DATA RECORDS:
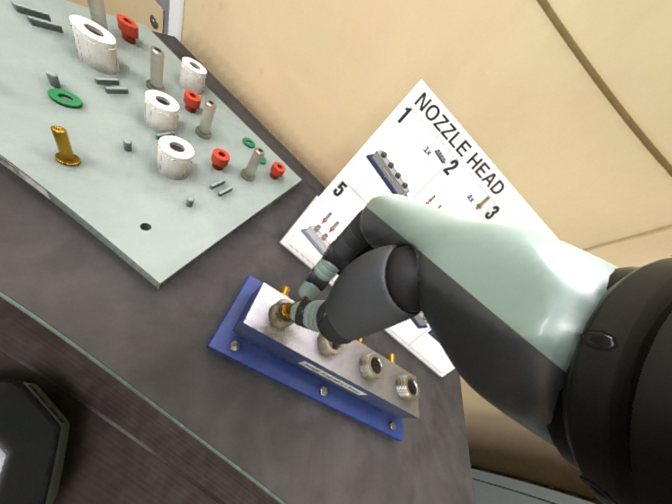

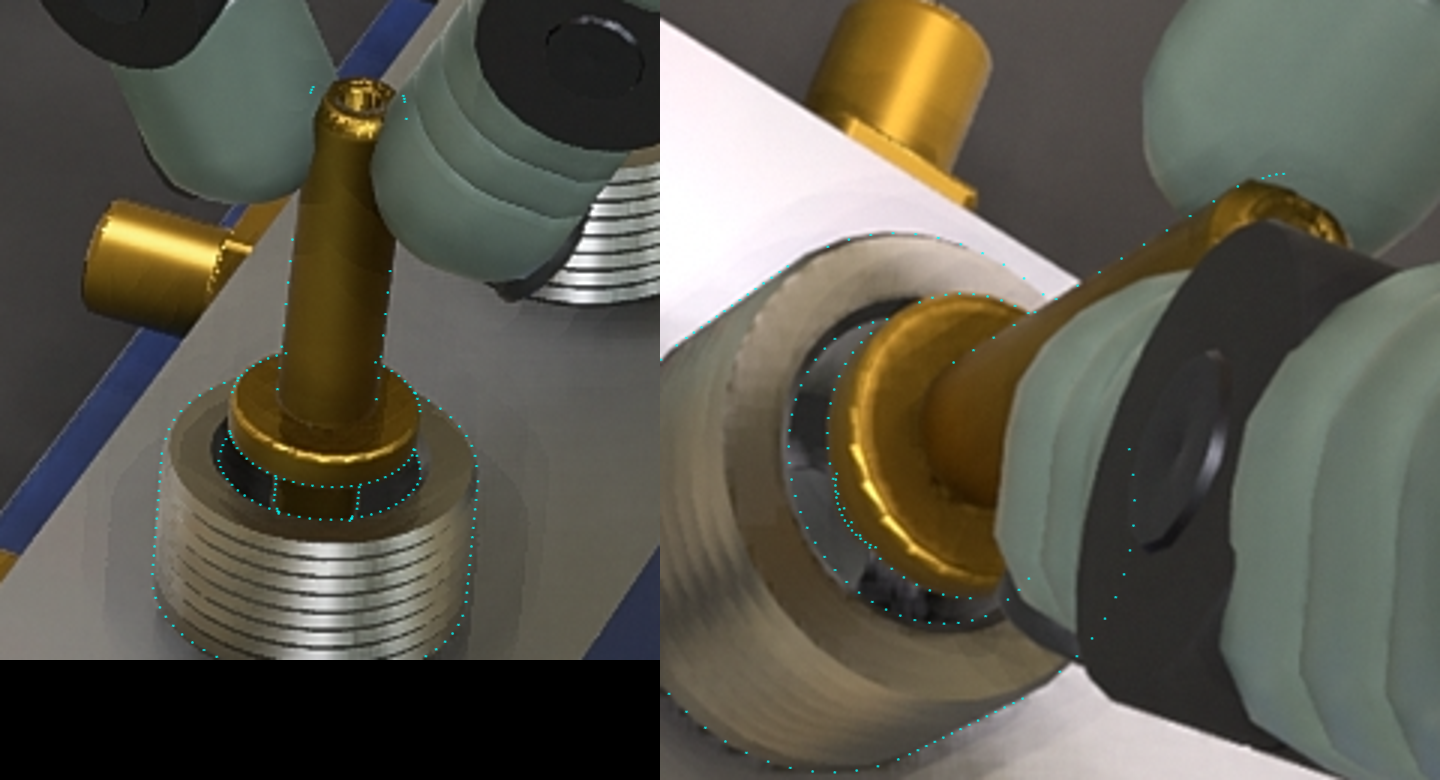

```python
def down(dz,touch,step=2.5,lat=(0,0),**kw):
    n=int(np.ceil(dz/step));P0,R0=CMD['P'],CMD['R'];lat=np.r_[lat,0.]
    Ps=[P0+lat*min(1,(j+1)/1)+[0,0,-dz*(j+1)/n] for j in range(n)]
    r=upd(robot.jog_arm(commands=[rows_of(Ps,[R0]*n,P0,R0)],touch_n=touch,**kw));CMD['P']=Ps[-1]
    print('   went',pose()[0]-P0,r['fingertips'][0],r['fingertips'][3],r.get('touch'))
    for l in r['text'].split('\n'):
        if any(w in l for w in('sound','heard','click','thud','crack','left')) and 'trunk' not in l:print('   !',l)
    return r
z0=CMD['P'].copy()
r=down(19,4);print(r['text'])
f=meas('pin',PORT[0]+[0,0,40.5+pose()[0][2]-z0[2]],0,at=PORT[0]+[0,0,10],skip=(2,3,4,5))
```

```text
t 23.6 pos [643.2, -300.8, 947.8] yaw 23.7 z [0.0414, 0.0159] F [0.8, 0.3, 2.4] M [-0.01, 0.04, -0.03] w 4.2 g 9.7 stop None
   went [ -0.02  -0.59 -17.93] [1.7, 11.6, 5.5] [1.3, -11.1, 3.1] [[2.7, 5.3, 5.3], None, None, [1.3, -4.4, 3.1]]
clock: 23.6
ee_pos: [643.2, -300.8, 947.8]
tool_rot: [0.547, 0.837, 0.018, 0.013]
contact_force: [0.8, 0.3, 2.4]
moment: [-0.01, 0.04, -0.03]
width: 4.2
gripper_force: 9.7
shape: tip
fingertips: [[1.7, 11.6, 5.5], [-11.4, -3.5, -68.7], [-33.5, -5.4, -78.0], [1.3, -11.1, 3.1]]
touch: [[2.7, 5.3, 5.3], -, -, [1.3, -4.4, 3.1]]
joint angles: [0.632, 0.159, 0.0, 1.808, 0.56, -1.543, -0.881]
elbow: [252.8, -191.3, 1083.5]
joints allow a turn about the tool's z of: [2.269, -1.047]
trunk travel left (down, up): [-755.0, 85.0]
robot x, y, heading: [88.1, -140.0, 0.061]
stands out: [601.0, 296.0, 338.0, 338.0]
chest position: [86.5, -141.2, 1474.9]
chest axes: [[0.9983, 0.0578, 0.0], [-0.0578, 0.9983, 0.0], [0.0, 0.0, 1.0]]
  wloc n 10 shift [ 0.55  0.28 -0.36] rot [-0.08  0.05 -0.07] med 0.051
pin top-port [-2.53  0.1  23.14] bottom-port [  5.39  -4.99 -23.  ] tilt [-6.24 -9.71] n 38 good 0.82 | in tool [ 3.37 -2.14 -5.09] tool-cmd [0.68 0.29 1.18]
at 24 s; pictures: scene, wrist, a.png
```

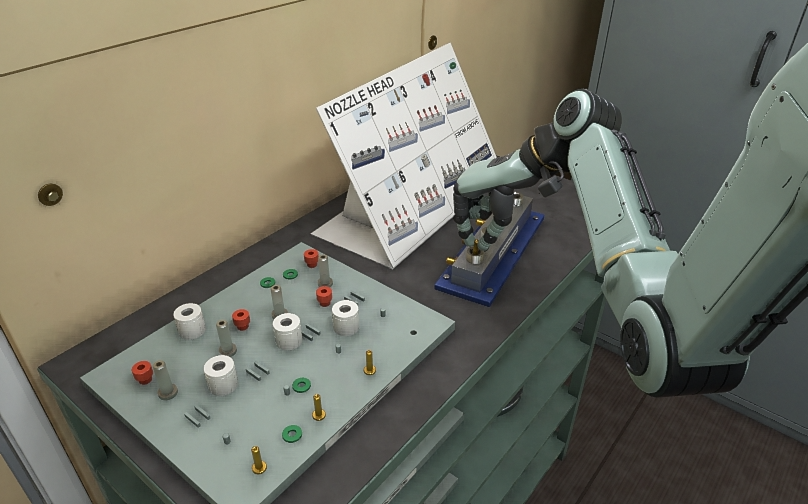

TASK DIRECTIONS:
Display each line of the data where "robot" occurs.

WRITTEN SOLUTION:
    r=upd(robot.jog_arm(commands=[rows_of(Ps,[R0]*n,P0,R0)],touch_n=touch,**kw));CMD['P']=Ps[-1]
robot x, y, heading: [88.1, -140.0, 0.061]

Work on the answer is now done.